Social media is ablaze with rumors that Iranian dictator Ayatollah Ali Khamenei has died. Iranian state-media has yet to confirm or deny such rumors.
Cairo-based journalist Gamal Sultan wrote on social media that Khamenei died after suffering from a bout with prostate cancer, after surgery failed to alter the course of his demise, according to Rassd News Network.
Middle East blogger Daniel J. Levy wrote on Twitter late Saturday: “Hearing unconfirmed reports from a usually very reliable source of Ayatollah Khamenei’s death today.”
On Friday, Iranian media confirmed that “The commander of the Islamic Revolution, Ali Khamenei, his health deteriorated on Friday morning, and was admitted to a Tehran hospital,” reported Al Bawaba News.
Reports on Thursday revealed that the “Supreme Leader” may have been hospitalized and was said to be in critical condition, according to Israel Hayom. Khamenei, 75, was reportedly rushed to the hospital due to complications from his ongoing bout with cancer.
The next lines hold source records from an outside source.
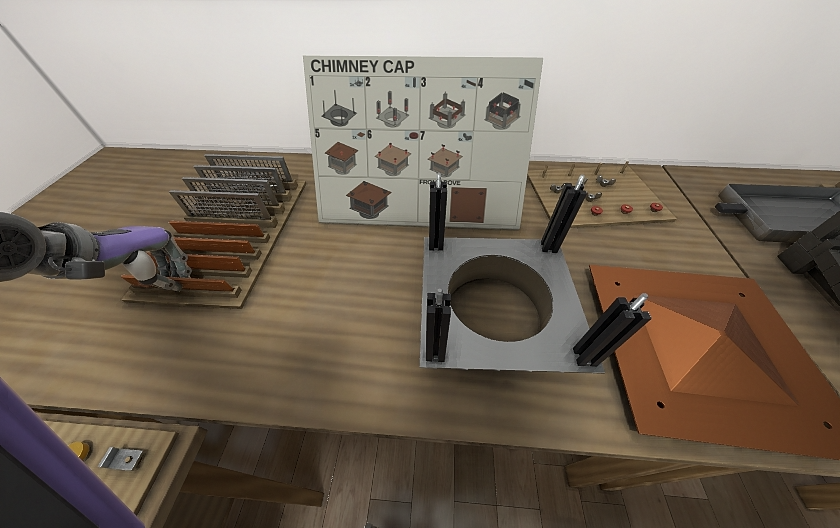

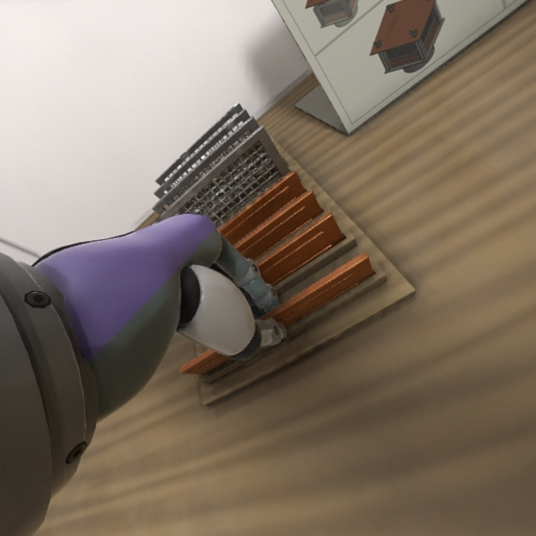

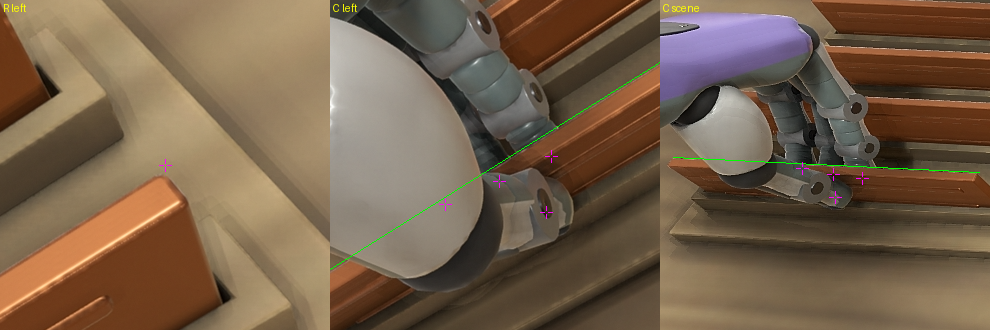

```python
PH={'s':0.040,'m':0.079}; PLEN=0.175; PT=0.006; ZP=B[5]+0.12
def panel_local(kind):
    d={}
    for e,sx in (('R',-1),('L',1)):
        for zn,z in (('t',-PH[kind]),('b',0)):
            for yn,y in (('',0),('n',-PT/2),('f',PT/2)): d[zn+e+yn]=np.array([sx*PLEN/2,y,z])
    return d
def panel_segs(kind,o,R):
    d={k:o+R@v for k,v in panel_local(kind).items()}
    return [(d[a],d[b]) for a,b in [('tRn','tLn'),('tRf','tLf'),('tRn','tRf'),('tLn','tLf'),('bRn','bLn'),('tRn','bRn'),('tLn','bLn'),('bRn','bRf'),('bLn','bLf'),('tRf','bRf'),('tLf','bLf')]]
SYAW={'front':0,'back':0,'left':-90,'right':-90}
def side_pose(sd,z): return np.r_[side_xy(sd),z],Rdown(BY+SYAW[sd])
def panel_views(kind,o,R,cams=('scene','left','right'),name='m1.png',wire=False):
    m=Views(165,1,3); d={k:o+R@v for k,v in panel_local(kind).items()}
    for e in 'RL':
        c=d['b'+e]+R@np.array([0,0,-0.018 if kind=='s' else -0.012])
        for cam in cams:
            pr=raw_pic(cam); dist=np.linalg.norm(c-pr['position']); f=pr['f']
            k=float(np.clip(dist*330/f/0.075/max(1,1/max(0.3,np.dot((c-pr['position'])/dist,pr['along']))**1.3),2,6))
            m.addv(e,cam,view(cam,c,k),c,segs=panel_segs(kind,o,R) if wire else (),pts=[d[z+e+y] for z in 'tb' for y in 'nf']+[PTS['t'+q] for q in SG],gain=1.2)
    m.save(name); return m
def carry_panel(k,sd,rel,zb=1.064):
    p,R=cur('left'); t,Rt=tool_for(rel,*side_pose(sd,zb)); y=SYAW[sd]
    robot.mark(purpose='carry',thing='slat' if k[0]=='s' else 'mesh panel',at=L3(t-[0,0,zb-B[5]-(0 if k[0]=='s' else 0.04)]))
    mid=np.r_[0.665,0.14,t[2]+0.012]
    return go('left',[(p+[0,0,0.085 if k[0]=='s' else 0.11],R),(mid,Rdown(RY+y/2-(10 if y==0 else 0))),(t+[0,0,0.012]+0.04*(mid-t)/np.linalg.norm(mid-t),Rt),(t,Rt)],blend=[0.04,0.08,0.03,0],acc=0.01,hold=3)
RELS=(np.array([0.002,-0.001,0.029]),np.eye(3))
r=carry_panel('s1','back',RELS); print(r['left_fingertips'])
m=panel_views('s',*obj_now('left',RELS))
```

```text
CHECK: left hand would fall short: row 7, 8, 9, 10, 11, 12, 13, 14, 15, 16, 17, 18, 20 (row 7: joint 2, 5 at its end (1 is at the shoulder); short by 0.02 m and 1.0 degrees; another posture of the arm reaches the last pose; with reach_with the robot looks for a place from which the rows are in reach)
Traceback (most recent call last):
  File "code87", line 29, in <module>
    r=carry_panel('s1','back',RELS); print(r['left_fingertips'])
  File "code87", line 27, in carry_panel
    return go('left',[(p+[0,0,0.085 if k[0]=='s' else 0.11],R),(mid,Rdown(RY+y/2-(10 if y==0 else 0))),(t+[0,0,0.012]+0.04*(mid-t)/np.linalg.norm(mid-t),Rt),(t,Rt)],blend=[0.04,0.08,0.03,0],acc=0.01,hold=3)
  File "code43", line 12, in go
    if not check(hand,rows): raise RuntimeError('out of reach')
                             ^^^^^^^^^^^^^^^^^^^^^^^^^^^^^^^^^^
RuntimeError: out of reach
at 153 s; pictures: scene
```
France’s Le Figaro released a report regarding the Ayatollah’s health last week. Citing intelligence sources, the paper estimated that Khamenei only had two years left to live, due to his cancer reaching stage four and spreading throughout the entirety of his body. Iranian media confirmed last year that Khamenei was hospitalized due to complications with his cancer.
Since 1989, Khamenei has ruled over the ancient Persian country with an iron fist, succeeding his predecessor, the late Ayatollah Ruhollah Khomeini, in instituting Islamic law over Iran.
Khamenei is perhaps best known for his vicious crackdown of the 2009 Iranian Green Movement, which saw millions take to the streets in protest of the dictatorial regime. In order to shut down the protests, and instill fear upon the population, Khamenei’s forces took to the streets and killed dozens of peaceful demonstrators, while arresting thousands within the political opposition.
Khamenei has wrecked countless American lives while heading the world’s largest promulgator of Islamic terrorism.
In 1983 and 1984, while he was President of Iran under Khomeini, Khamenei oversaw the Iran-backed killings of hundreds of American servicemen in Lebanon.
Iran continued to target American soldiers during the United States’ most recent war in Iraq. American officials believe that Iran was primarily responsible for supplying IEDs (Improvised Explosive Devices) to jihadist groups during the war. The explosive devices, many of which were utilized as booby traps and roadside bombs, killed many American soldiers.
The rumors concerning Khamenei’s possible death come at the end of the Jewish holiday of Purim, which commemorates the thwarting of a Persian plot meant to destroy the empire’s Jews. The Book of Esther states that Haman, who served as a minister to who is believed to be King Xerxes I, planned to slaughter all of Persia’s Jews, but his plot collapsed after Mordecai and Esther exposed it.
History has shown that a country’s power structure is most vulnerable when its leadership appears to be in a state of transience. It remains to be seen whether Iran’s dissidents will seize the moment of uncertainty and rise up in an attempt to take their country back from its Caliphatist despots.